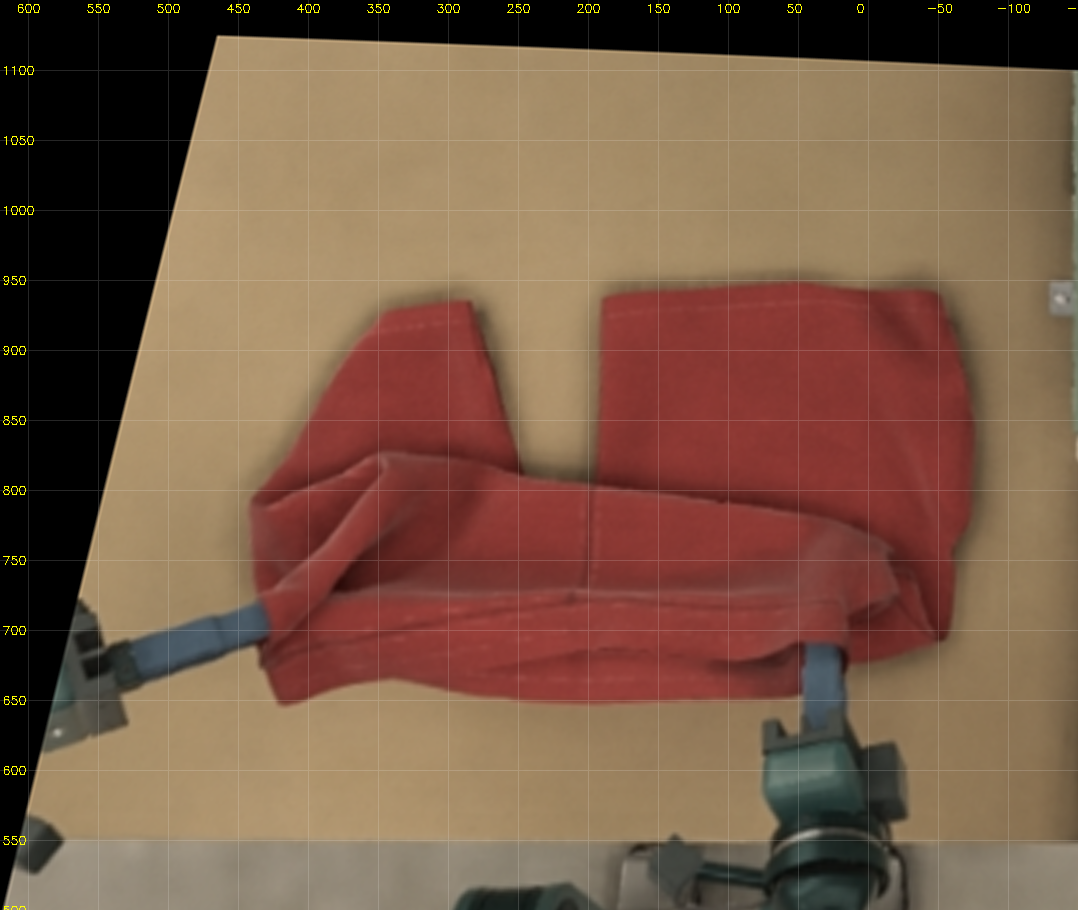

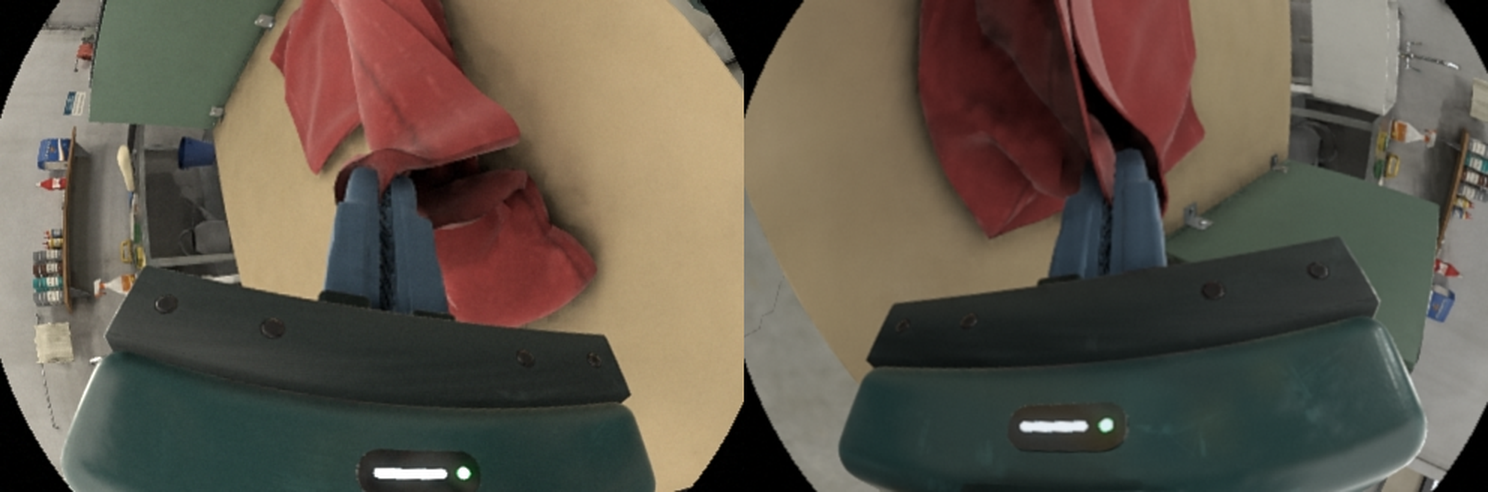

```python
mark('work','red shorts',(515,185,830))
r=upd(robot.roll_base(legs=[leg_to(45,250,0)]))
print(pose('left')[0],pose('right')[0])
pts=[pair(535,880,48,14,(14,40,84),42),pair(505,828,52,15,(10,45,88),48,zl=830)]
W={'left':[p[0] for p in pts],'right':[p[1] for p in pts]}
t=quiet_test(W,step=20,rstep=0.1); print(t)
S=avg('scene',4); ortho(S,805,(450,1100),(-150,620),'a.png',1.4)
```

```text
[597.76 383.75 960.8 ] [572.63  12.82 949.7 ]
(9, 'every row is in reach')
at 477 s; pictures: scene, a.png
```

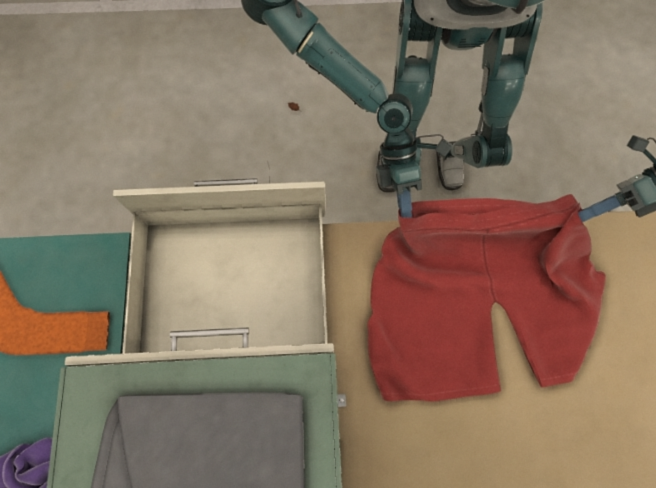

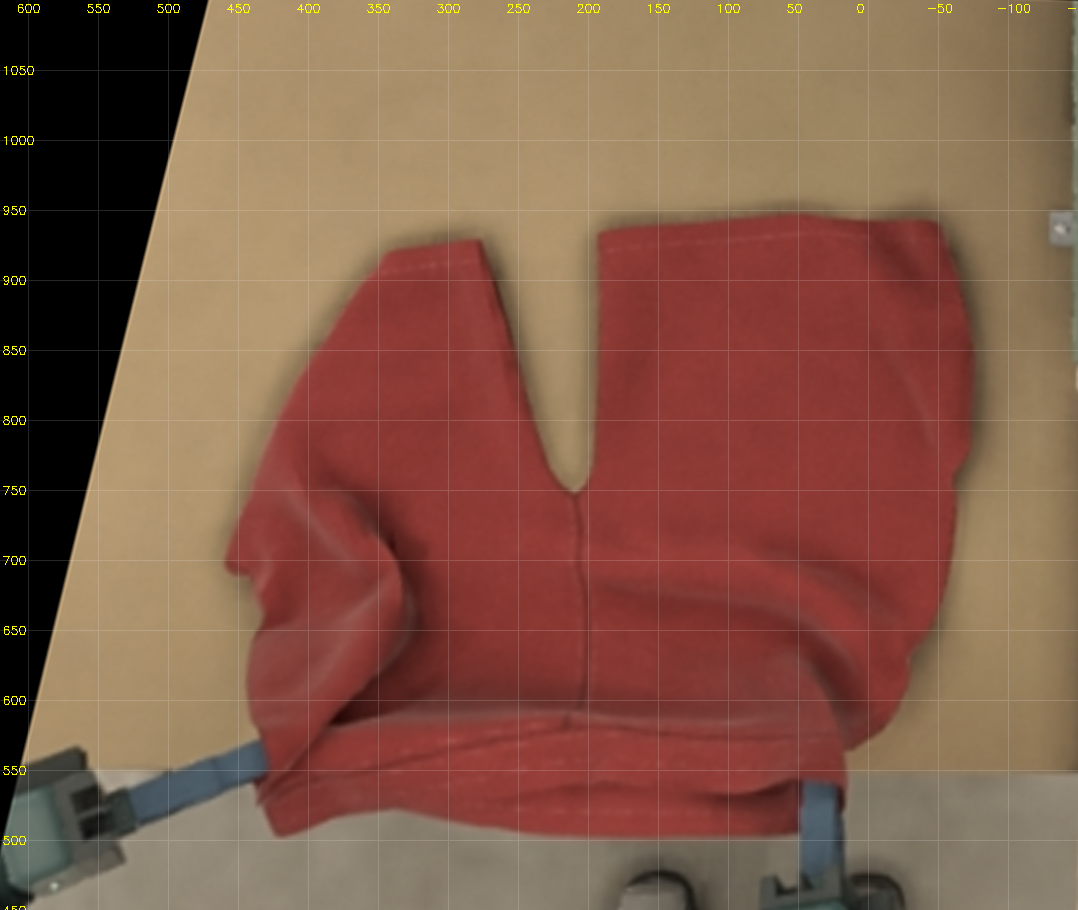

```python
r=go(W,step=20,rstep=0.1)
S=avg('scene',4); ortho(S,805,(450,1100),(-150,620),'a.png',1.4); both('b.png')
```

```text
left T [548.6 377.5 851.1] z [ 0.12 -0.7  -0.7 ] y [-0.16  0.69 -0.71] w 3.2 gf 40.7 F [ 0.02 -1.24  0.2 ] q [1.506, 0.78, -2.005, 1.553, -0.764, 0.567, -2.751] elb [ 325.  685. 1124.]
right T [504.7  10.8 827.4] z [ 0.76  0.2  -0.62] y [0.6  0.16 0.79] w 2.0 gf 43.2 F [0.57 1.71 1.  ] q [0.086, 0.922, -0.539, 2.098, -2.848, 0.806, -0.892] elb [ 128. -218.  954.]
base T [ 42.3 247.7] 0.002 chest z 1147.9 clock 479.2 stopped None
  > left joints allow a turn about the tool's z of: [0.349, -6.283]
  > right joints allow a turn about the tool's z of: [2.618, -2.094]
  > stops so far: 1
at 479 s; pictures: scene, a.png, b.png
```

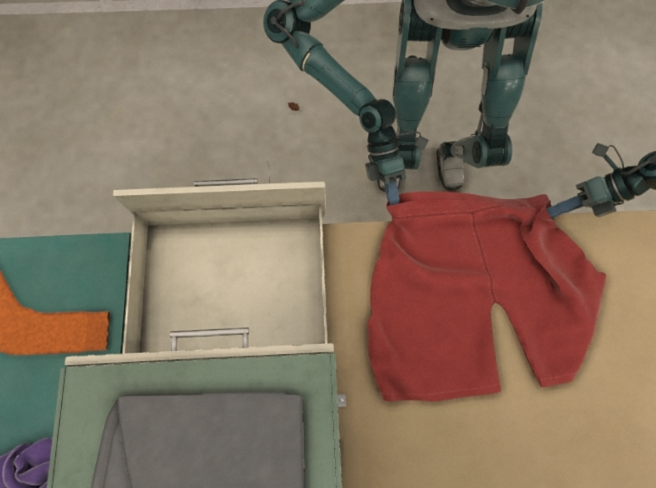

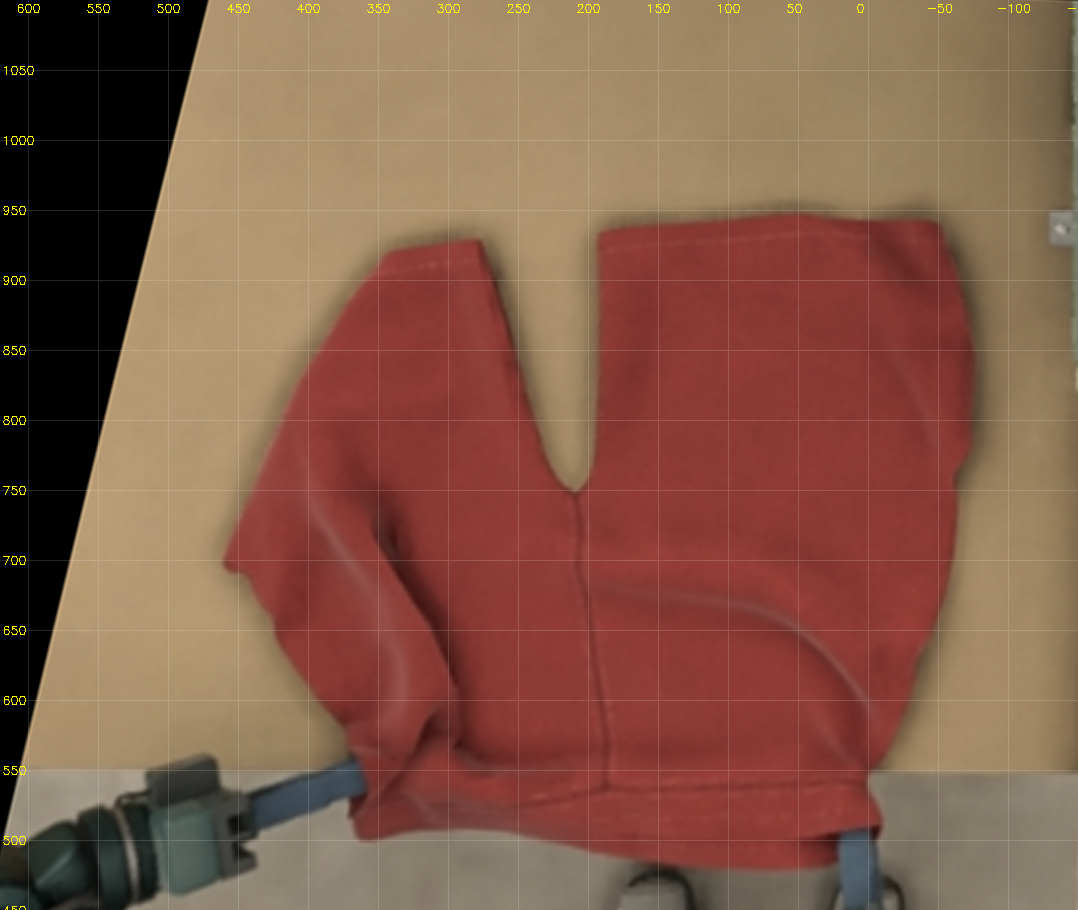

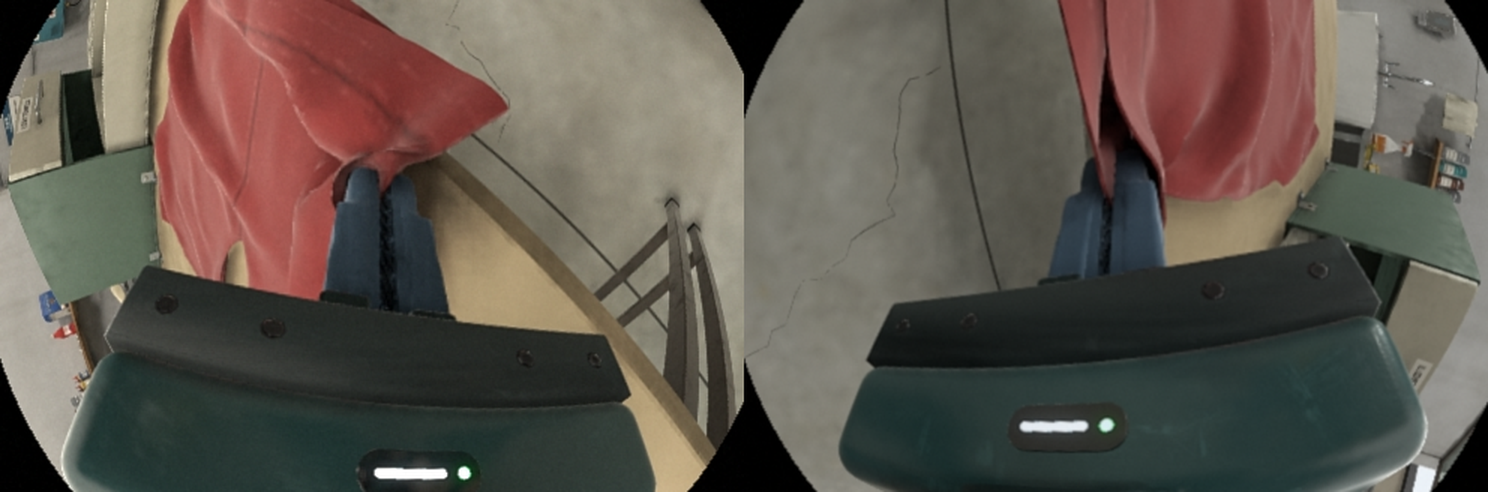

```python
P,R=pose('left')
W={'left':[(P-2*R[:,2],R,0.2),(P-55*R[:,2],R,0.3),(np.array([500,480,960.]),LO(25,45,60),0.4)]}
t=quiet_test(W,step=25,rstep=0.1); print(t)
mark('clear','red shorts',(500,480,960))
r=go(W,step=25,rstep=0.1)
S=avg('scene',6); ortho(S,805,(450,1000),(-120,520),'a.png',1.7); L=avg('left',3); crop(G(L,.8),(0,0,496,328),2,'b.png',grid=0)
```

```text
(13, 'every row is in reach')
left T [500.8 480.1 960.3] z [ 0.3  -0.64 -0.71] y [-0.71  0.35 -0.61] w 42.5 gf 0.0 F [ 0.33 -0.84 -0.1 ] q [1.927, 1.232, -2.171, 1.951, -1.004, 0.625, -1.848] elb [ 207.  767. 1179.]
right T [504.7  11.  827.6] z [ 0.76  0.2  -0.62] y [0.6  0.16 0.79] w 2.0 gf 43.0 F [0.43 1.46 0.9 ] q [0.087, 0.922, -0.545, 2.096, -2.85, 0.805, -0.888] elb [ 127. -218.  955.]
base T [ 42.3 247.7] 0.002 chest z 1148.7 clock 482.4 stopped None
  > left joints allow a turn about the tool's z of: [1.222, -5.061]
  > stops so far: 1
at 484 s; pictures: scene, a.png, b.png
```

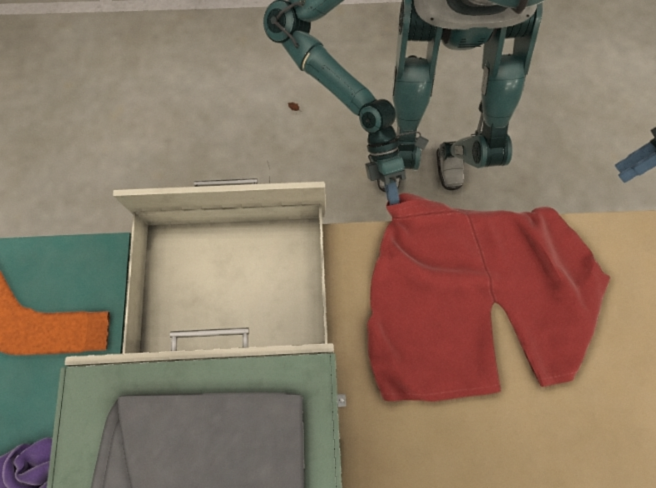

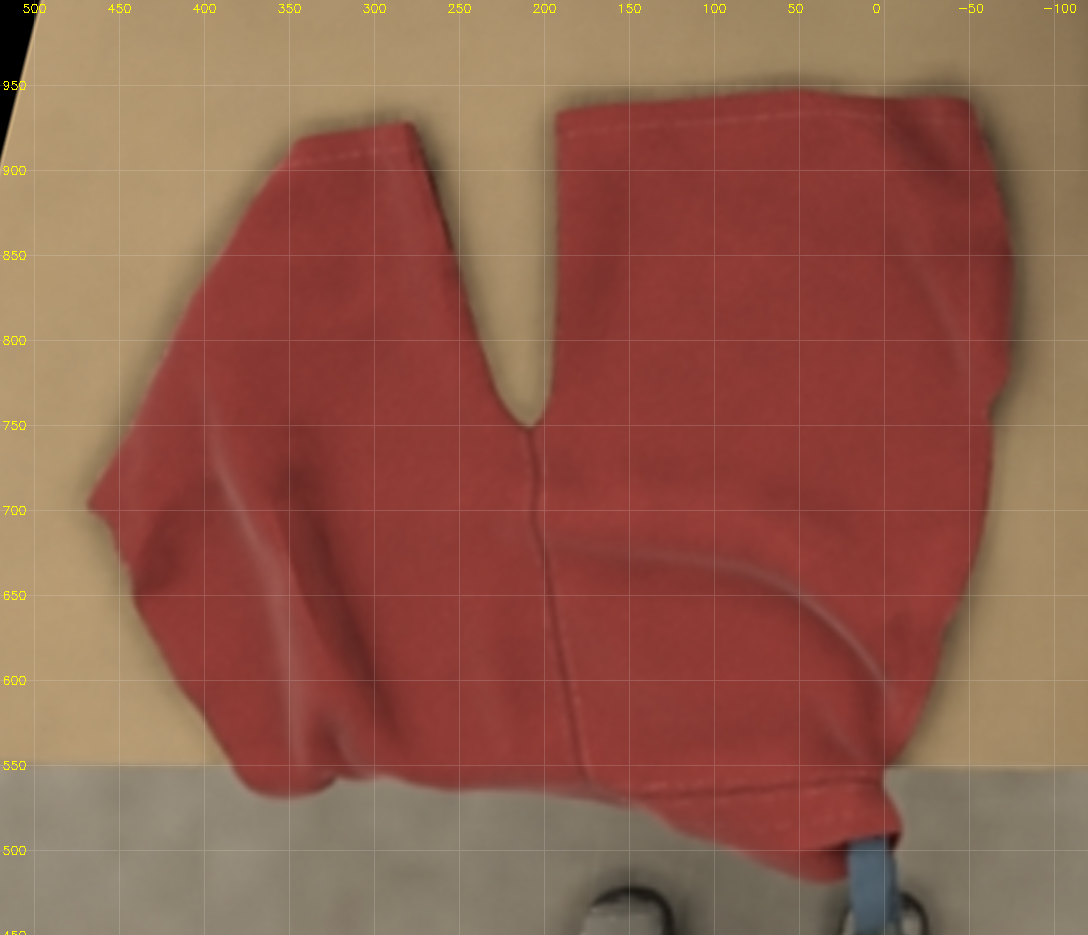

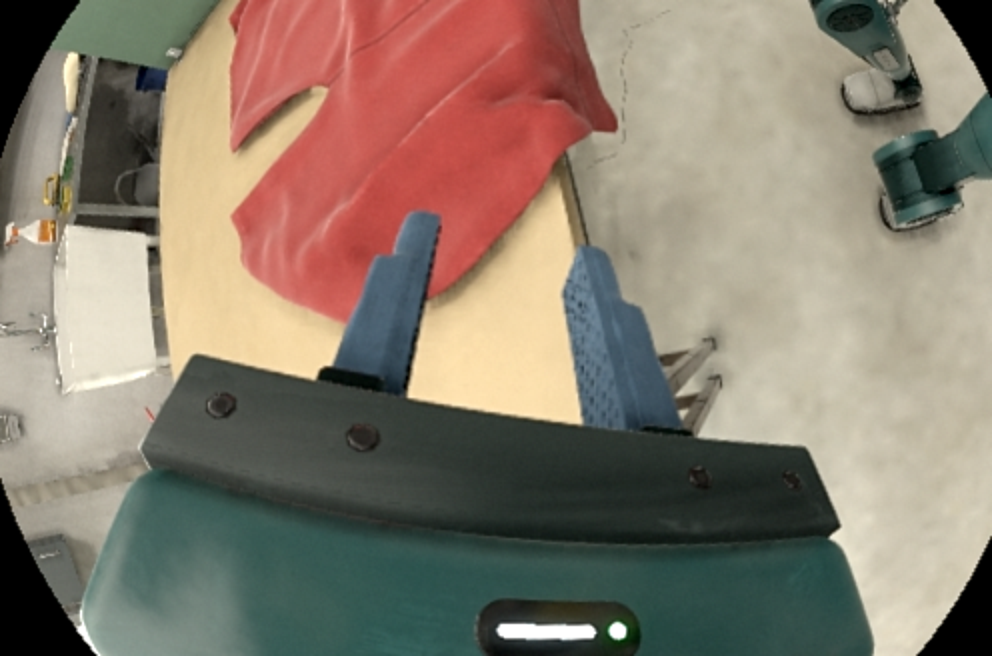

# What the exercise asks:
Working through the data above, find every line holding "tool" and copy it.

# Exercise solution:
  > left joints allow a turn about the tool's z of: [0.349, -6.283]
  > right joints allow a turn about the tool's z of: [2.618, -2.094]
  > left joints allow a turn about the tool's z of: [1.222, -5.061]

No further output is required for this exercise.